Record High for Five Consecutive Years
Greenfield Investment Reaches All-Time Peak
Capital Inflows Driven by the United States and EU
In 2025, annual foreign direct investment (FDI) surpassed USD 36 billion, setting a new all-time high. Despite a contraction in investment during the first half of the year, investment sentiment rebounded in the second half, resulting in year-on-year growth. Notably, greenfield investments-such as the establishment of new factories, which have a substantial impact on the real economy-also reached a record high, marking significant achievements both quantitatively and qualitatively.
According to the Ministry of Trade, Industry and Energy, the total reported FDI for 2025 amounted to USD 36.05 billion, a 4.3% increase from the previous year. This marks the fourth consecutive year of growth, following USD 30.44 billion in 2022, USD 32.71 billion in 2023, and USD 34.57 billion in 2024. The actual amount of capital inflow, or arrivals, also rose by 16.3% year-on-year to USD 17.95 billion, the third highest level on record.
At the beginning of the year, global monetary tightening and geopolitical uncertainties led to a 14.6% decrease in FDI in the first half compared to the previous year. However, after the inauguration of the new administration in the second half, policy uncertainties eased and external confidence was restored, resulting in a rapid rebound in investment flows.
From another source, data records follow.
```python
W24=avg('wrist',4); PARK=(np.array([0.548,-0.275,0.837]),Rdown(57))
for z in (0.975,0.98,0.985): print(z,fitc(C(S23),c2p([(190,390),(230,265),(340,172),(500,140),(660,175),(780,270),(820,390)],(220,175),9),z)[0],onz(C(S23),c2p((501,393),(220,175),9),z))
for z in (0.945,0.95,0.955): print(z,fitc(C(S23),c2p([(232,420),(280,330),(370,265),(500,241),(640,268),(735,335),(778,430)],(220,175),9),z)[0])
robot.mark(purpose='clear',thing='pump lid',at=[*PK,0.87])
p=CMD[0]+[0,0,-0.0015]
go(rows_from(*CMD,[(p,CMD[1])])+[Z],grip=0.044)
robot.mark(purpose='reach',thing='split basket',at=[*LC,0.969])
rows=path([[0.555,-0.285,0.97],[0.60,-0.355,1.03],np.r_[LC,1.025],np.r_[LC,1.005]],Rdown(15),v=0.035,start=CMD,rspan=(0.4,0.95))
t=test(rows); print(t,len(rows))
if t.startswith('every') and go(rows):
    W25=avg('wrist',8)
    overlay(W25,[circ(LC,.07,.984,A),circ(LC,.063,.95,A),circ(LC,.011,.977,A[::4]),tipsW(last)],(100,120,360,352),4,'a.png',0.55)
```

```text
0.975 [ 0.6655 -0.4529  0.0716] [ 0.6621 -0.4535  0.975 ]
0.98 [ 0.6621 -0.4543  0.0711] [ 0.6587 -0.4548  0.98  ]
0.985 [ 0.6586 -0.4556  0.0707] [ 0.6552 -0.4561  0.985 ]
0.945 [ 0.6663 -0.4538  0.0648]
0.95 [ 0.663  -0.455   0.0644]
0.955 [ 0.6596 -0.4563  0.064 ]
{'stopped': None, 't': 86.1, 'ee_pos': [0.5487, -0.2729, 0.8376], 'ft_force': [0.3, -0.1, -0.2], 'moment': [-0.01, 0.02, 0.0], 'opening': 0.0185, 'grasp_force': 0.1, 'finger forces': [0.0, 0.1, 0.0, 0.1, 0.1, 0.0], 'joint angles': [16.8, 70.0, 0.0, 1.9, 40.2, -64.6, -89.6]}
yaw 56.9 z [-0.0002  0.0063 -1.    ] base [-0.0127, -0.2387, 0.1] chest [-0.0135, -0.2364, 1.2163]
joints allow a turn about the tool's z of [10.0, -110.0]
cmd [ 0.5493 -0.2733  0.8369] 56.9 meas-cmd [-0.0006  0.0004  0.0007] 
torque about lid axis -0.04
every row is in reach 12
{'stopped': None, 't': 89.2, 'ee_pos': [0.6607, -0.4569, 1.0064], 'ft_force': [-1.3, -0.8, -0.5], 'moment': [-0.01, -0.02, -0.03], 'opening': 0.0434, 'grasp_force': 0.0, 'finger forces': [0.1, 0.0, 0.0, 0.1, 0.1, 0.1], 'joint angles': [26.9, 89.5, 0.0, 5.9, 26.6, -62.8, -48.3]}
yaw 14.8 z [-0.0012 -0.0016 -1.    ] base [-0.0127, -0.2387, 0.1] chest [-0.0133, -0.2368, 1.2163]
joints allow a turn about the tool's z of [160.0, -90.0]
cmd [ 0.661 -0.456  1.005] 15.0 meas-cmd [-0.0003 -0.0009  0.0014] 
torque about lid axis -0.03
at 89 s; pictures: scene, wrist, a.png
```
In particular, the government’s industry strategy centered on AI policies and investment promotion activities around the Gyeongju APEC Summit were assessed as positive factors.
By investment type, greenfield investment stood out. Reported greenfield investment in 2025 reached USD 28.59 billion, up 7.1% year-on-year and the highest ever. Greenfield investment accounted for 79.3% of total FDI. In contrast, investment via mergers and acquisitions (M&A) declined by 5.1% to USD 7.46 billion; however, the rate of decline, which had exceeded 50% through the third quarter, narrowed significantly toward the end of the year, indicating a stabilization of the downward trend.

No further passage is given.